Ebeveynlere tavsiye ve uyarılar
-Empati duygusunu geliştirmek, çocukla konuşmak ve yol göstermek için ebeveynin öncelikle kendi duygularını düzenleyebiliyor olması önemli. Nasılsa çocuktur diye düşünülmemeli.
-Mutlaka çocukla duyguları hakkında konuşulmalı. Bu dönemin geçici olduğunu hatırlamak önemli.
-Dışarıda gezip koşması gereken dönemde tamamen evde kalmaları çocukta saldırganlık davranışını arttırabilir. Evde aile aktiviteleri planlamak, oyunlar oynamak, çocuğun gelişimine katkıda bulunurken aile içi iletişimi de kuvvetlendirecektir.
-Aileler de çocuklarla kendi duygularını paylaşmalılar: ‘Ben de dışarı çıkmak istiyorum ama şu an hasta olmamak için evde kalmamız gerekiyor. Haydi bu durum bittiğinde neler yapmak istediğini yazalım’ şeklinde daha basit ve ebeveynin de çocuğu anladığını gösteren cümleler kullanmak çocukla iletişimde önemli.

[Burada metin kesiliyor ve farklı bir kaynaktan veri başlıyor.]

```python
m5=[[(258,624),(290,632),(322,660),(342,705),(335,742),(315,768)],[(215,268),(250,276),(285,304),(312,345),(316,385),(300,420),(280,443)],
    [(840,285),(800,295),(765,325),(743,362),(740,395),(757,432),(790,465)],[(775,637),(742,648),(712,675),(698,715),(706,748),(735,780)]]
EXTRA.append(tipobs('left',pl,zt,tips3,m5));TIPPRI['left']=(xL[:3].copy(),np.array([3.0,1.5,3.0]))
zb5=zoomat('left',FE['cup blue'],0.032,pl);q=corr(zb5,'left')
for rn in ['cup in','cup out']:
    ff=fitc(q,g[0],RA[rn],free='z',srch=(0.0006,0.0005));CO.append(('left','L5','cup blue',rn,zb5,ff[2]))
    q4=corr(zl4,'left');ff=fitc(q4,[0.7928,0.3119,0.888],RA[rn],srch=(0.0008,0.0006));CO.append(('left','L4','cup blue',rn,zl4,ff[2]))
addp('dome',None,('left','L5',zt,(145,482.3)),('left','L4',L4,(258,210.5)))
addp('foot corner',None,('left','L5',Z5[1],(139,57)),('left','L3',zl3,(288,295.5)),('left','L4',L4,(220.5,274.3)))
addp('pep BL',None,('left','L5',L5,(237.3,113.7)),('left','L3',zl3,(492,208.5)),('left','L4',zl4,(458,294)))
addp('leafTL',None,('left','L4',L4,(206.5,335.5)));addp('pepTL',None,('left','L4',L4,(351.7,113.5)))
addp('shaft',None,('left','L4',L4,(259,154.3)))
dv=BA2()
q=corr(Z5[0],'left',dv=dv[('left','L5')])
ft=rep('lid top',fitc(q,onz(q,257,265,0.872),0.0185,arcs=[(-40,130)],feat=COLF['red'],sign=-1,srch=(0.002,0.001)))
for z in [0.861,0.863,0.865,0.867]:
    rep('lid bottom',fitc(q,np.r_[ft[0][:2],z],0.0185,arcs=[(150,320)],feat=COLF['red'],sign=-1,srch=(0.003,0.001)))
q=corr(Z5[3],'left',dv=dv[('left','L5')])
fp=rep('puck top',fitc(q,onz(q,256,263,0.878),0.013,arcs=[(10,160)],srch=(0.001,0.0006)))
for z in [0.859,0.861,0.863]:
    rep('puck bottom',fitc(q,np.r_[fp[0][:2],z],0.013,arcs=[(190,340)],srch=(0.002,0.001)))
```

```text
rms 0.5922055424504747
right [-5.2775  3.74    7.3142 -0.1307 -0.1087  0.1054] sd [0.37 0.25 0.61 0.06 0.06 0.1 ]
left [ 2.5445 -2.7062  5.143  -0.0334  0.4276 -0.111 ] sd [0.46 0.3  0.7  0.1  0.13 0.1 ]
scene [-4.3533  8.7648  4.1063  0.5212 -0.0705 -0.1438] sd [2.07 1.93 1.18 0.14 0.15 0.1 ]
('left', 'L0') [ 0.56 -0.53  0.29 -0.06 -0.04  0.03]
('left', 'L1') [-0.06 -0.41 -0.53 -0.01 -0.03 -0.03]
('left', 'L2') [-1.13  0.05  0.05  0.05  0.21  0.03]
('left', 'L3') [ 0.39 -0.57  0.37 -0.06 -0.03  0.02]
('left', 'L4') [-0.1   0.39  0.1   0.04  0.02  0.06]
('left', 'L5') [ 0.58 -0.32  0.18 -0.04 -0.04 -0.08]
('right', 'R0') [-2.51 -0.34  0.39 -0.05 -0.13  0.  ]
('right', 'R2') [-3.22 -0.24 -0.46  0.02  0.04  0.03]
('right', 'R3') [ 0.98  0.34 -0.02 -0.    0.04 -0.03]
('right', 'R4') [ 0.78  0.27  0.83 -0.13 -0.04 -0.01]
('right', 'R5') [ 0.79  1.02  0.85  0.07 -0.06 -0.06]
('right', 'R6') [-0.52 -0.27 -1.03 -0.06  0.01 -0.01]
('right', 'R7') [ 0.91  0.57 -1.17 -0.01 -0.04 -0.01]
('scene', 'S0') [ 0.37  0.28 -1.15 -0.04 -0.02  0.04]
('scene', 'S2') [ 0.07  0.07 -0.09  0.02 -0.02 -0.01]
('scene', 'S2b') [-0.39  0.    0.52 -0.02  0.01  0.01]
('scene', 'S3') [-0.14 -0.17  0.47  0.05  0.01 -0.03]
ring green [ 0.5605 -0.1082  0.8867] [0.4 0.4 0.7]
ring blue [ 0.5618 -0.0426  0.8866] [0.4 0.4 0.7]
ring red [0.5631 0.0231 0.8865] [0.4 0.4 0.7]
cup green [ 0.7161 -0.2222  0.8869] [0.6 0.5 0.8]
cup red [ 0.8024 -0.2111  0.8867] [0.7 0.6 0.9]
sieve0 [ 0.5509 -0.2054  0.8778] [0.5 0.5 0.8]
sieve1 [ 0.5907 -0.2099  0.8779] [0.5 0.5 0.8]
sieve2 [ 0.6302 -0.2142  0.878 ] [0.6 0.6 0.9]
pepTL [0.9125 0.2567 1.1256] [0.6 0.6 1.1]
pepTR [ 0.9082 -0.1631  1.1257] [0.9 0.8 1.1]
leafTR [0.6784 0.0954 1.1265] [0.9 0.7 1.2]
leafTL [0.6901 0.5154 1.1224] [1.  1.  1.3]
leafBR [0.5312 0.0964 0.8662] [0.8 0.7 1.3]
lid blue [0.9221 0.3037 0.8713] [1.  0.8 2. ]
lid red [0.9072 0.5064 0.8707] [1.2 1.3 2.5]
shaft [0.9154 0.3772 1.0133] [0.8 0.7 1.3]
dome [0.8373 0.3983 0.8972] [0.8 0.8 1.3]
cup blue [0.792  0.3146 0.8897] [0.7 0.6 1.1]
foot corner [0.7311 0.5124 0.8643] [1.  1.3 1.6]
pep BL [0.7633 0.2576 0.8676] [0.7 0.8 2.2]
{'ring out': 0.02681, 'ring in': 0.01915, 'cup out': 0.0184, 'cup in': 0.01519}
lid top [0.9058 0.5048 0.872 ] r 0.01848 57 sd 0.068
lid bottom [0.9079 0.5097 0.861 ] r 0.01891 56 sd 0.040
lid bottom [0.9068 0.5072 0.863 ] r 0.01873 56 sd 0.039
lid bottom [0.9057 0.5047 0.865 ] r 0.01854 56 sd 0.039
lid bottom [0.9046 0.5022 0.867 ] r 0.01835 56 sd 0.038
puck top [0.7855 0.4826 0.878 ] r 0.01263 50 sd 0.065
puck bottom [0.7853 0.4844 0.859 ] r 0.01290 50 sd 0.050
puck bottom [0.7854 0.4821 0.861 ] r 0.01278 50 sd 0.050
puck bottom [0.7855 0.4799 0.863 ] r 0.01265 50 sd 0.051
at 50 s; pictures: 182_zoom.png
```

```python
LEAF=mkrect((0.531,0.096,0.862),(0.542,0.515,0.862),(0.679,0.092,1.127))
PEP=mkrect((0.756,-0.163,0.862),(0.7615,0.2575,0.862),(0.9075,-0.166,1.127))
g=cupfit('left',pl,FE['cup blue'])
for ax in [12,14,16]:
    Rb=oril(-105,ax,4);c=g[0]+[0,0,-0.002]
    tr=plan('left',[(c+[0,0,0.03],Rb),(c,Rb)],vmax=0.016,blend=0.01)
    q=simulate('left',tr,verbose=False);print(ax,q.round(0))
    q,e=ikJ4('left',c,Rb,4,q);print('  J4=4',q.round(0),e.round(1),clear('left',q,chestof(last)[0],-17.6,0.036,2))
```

-Ebeveynler öncelikle kendi düzenlerini ve programlarını oluşturmalı. Eğer ebeveyn sakin kalabilirse ve aile üyeleri birbirine destek olursa çocuk ile ilgili durumlarda da sakince karar alabileceklerdir.
-Sosyal destek açısından okul öncesi dönemde çocuğu olan diğer ebeveynlerle iletişim kurularak ortak bir düzen oluşturmak ve çocuğun uzaktan da olsa sosyalleşmesi açısından online arkadaş konuşmaları yapmak faydalı olabilir.